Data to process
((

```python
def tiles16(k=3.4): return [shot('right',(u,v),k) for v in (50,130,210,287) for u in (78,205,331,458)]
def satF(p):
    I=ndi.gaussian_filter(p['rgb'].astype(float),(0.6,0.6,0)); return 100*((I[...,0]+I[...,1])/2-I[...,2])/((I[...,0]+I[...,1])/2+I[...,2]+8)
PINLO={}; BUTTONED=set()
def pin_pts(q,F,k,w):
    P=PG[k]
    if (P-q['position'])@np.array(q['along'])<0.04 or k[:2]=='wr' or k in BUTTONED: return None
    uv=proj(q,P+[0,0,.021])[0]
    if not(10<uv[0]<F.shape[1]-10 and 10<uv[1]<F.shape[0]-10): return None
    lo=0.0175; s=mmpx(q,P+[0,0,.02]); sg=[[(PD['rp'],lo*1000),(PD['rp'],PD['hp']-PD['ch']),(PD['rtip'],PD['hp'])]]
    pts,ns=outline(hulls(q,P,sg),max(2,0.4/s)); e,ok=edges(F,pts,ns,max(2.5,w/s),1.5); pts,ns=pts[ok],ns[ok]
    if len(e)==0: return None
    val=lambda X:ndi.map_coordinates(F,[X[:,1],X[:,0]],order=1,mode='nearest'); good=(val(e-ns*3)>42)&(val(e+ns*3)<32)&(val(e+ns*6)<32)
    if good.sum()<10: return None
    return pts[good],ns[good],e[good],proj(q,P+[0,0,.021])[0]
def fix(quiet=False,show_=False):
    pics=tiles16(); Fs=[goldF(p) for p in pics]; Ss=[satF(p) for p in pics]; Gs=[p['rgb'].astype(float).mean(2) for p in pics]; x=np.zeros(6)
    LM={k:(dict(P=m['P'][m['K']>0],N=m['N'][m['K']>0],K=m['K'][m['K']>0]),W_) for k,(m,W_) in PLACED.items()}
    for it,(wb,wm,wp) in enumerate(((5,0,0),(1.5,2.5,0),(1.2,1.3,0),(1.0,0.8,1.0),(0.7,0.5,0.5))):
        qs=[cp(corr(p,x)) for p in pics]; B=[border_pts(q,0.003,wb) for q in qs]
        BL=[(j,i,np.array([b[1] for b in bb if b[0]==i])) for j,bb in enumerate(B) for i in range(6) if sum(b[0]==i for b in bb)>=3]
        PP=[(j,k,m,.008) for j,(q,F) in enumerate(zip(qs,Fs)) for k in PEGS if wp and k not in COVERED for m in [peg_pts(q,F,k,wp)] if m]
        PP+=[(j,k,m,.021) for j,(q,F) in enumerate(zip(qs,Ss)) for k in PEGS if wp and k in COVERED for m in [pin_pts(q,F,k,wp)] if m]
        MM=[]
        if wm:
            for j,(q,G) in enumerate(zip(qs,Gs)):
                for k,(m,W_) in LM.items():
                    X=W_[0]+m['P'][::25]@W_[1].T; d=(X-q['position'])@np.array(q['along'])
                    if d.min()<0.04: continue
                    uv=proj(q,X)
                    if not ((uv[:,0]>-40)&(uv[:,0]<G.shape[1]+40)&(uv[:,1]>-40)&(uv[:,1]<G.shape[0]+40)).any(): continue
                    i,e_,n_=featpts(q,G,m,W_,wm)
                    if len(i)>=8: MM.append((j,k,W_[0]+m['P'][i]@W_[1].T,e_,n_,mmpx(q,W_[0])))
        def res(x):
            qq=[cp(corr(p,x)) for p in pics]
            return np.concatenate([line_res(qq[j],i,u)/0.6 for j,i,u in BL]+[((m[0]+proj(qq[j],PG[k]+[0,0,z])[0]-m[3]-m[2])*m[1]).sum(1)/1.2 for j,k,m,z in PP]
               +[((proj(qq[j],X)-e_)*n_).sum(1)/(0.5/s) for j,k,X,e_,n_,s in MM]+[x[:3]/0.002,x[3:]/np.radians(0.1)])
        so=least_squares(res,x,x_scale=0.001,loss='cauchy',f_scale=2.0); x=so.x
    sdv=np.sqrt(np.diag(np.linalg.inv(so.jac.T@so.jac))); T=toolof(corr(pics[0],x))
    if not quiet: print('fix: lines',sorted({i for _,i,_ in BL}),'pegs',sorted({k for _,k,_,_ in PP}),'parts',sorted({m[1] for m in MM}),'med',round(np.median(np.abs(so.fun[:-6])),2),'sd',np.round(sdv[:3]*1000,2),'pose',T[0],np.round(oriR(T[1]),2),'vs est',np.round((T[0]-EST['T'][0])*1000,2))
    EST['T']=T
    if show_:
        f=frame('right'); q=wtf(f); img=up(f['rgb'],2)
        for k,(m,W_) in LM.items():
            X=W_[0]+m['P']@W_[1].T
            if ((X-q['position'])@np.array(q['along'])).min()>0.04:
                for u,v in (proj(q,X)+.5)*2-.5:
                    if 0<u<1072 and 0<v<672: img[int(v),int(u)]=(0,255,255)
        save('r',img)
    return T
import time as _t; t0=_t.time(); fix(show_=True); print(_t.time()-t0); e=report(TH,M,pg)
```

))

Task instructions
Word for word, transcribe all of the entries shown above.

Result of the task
```python
def tiles16(k=3.4): return [shot('right',(u,v),k) for v in (50,130,210,287) for u in (78,205,331,458)]
def satF(p):
    I=ndi.gaussian_filter(p['rgb'].astype(float),(0.6,0.6,0)); return 100*((I[...,0]+I[...,1])/2-I[...,2])/((I[...,0]+I[...,1])/2+I[...,2]+8)
PINLO={}; BUTTONED=set()
def pin_pts(q,F,k,w):
    P=PG[k]
    if (P-q['position'])@np.array(q['along'])<0.04 or k[:2]=='wr' or k in BUTTONED: return None
    uv=proj(q,P+[0,0,.021])[0]
    if not(10<uv[0]<F.shape[1]-10 and 10<uv[1]<F.shape[0]-10): return None
    lo=0.0175; s=mmpx(q,P+[0,0,.02]); sg=[[(PD['rp'],lo*1000),(PD['rp'],PD['hp']-PD['ch']),(PD['rtip'],PD['hp'])]]
    pts,ns=outline(hulls(q,P,sg),max(2,0.4/s)); e,ok=edges(F,pts,ns,max(2.5,w/s),1.5); pts,ns=pts[ok],ns[ok]
    if len(e)==0: return None
    val=lambda X:ndi.map_coordinates(F,[X[:,1],X[:,0]],order=1,mode='nearest'); good=(val(e-ns*3)>42)&(val(e+ns*3)<32)&(val(e+ns*6)<32)
    if good.sum()<10: return None
    return pts[good],ns[good],e[good],proj(q,P+[0,0,.021])[0]
def fix(quiet=False,show_=False):
    pics=tiles16(); Fs=[goldF(p) for p in pics]; Ss=[satF(p) for p in pics]; Gs=[p['rgb'].astype(float).mean(2) for p in pics]; x=np.zeros(6)
    LM={k:(dict(P=m['P'][m['K']>0],N=m['N'][m['K']>0],K=m['K'][m['K']>0]),W_) for k,(m,W_) in PLACED.items()}
    for it,(wb,wm,wp) in enumerate(((5,0,0),(1.5,2.5,0),(1.2,1.3,0),(1.0,0.8,1.0),(0.7,0.5,0.5))):
        qs=[cp(corr(p,x)) for p in pics]; B=[border_pts(q,0.003,wb) for q in qs]
        BL=[(j,i,np.array([b[1] for b in bb if b[0]==i])) for j,bb in enumerate(B) for i in range(6) if sum(b[0]==i for b in bb)>=3]
        PP=[(j,k,m,.008) for j,(q,F) in enumerate(zip(qs,Fs)) for k in PEGS if wp and k not in COVERED for m in [peg_pts(q,F,k,wp)] if m]
        PP+=[(j,k,m,.021) for j,(q,F) in enumerate(zip(qs,Ss)) for k in PEGS if wp and k in COVERED for m in [pin_pts(q,F,k,wp)] if m]
        MM=[]
        if wm:
            for j,(q,G) in enumerate(zip(qs,Gs)):
                for k,(m,W_) in LM.items():
                    X=W_[0]+m['P'][::25]@W_[1].T; d=(X-q['position'])@np.array(q['along'])
                    if d.min()<0.04: continue
                    uv=proj(q,X)
                    if not ((uv[:,0]>-40)&(uv[:,0]<G.shape[1]+40)&(uv[:,1]>-40)&(uv[:,1]<G.shape[0]+40)).any(): continue
                    i,e_,n_=featpts(q,G,m,W_,wm)
                    if len(i)>=8: MM.append((j,k,W_[0]+m['P'][i]@W_[1].T,e_,n_,mmpx(q,W_[0])))
        def res(x):
            qq=[cp(corr(p,x)) for p in pics]
            return np.concatenate([line_res(qq[j],i,u)/0.6 for j,i,u in BL]+[((m[0]+proj(qq[j],PG[k]+[0,0,z])[0]-m[3]-m[2])*m[1]).sum(1)/1.2 for j,k,m,z in PP]
               +[((proj(qq[j],X)-e_)*n_).sum(1)/(0.5/s) for j,k,X,e_,n_,s in MM]+[x[:3]/0.002,x[3:]/np.radians(0.1)])
        so=least_squares(res,x,x_scale=0.001,loss='cauchy',f_scale=2.0); x=so.x
    sdv=np.sqrt(np.diag(np.linalg.inv(so.jac.T@so.jac))); T=toolof(corr(pics[0],x))
    if not quiet: print('fix: lines',sorted({i for _,i,_ in BL}),'pegs',sorted({k for _,k,_,_ in PP}),'parts',sorted({m[1] for m in MM}),'med',round(np.median(np.abs(so.fun[:-6])),2),'sd',np.round(sdv[:3]*1000,2),'pose',T[0],np.round(oriR(T[1]),2),'vs est',np.round((T[0]-EST['T'][0])*1000,2))
    EST['T']=T
    if show_:
        f=frame('right'); q=wtf(f); img=up(f['rgb'],2)
        for k,(m,W_) in LM.items():
            X=W_[0]+m['P']@W_[1].T
            if ((X-q['position'])@np.array(q['along'])).min()>0.04:
                for u,v in (proj(q,X)+.5)*2-.5:
                    if 0<u<1072 and 0<v<672: img[int(v),int(u)]=(0,255,255)
        save('r',img)
    return T
import time as _t; t0=_t.time(); fix(show_=True); print(_t.time()-t0); e=report(TH,M,pg)
```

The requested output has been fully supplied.